Clover Classic Whole Roast Chicken Curry 
Recipe by Anél Potgieter

Serves 6
Preparation time: 30
Cooking time: 1h30 
1 whole chicken – about 2 kg’s
Freshly ground pepper
3 Tbsp Clover Classic Plain
1 Tbsp Vegetable oil
1 Tbsp Grated fresh garlic
1 Tbsp Grated fresh ginger
2 tsp Chilli flakes – you can replace these with 1 or 2 chopped strong red chillies depending on your individual taste
2 Tbsp strong curry powder
1 Tbsp cumin seeds
1 Tbsp coriander [fine]
½ tsp cinnamon [fine]
2 Tbsp butter
1 Tbsp olive oil
For serving
Fresh coriander for serving
Cooking Instructions
Preheat oven to 220°C.
Rinse chicken and pat dry with paper towel. Mix the rest of the ingredients together. 
Loosen the skin on the topside of the chicken and take the Clover Classic curry mix and massage it under the skin – make sure you rub it all over the chicken. Do it carefully and take your time. You don’t want to break the skin at any point. Even try and get some mixture into the little legs and wings. Rub the spice on the inside of the outside chicken as well.
Now season the cavity with salt and pepper.

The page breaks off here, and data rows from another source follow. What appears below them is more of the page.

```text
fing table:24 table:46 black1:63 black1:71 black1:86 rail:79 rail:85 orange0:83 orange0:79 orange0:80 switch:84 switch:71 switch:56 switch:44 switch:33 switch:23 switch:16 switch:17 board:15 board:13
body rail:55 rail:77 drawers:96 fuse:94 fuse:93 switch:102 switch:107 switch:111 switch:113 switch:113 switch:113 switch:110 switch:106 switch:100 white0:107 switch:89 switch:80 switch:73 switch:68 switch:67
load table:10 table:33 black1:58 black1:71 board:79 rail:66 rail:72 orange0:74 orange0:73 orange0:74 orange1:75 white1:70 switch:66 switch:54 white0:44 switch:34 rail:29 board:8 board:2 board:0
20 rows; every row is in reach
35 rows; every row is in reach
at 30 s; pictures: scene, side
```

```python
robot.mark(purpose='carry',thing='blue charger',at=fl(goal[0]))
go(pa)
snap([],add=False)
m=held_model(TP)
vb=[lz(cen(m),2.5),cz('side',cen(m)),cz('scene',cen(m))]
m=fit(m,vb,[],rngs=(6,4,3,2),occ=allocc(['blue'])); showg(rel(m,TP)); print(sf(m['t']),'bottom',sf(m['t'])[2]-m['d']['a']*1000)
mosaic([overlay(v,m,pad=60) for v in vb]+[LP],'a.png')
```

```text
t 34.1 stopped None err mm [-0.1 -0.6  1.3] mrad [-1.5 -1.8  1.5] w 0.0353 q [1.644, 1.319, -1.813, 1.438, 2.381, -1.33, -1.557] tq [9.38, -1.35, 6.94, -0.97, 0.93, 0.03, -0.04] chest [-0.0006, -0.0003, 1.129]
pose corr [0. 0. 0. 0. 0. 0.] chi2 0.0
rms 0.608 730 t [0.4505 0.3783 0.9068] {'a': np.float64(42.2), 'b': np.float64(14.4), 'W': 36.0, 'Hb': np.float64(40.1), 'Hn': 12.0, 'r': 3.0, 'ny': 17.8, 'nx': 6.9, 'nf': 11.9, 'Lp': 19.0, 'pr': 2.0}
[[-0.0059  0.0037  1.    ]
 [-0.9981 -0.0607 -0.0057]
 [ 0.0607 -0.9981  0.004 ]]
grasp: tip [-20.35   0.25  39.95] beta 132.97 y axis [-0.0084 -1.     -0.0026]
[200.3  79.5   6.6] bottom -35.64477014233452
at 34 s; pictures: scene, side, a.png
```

Truss the chicken. Then rub the outside of the chicken with the butter and oil and season with salt and pepper.
Place the chicken on the side in a roasting tray and roast for 20 minutes.
Then turn the chicken onto its other side and roast for another 20 minutes.
Finally turn the chicken with the breast side-up, add a ½ cup of water to the pan and roast till the juices run clear – about another 20 – 30 minutes.
Let it rest for 15 minutes covered with aluminium foil. The juices will be absorbed into the meat and it will be far easier to carve.
While resting the chicken, bring the remaining juices in the roasting tray to the boil on top of the stove – scrape to release any cooked meat that is still at the bottom of the tray. Add a bit of water and reduce till ⅓. Spoon this over your meat at the table.
Remove the twine and carve.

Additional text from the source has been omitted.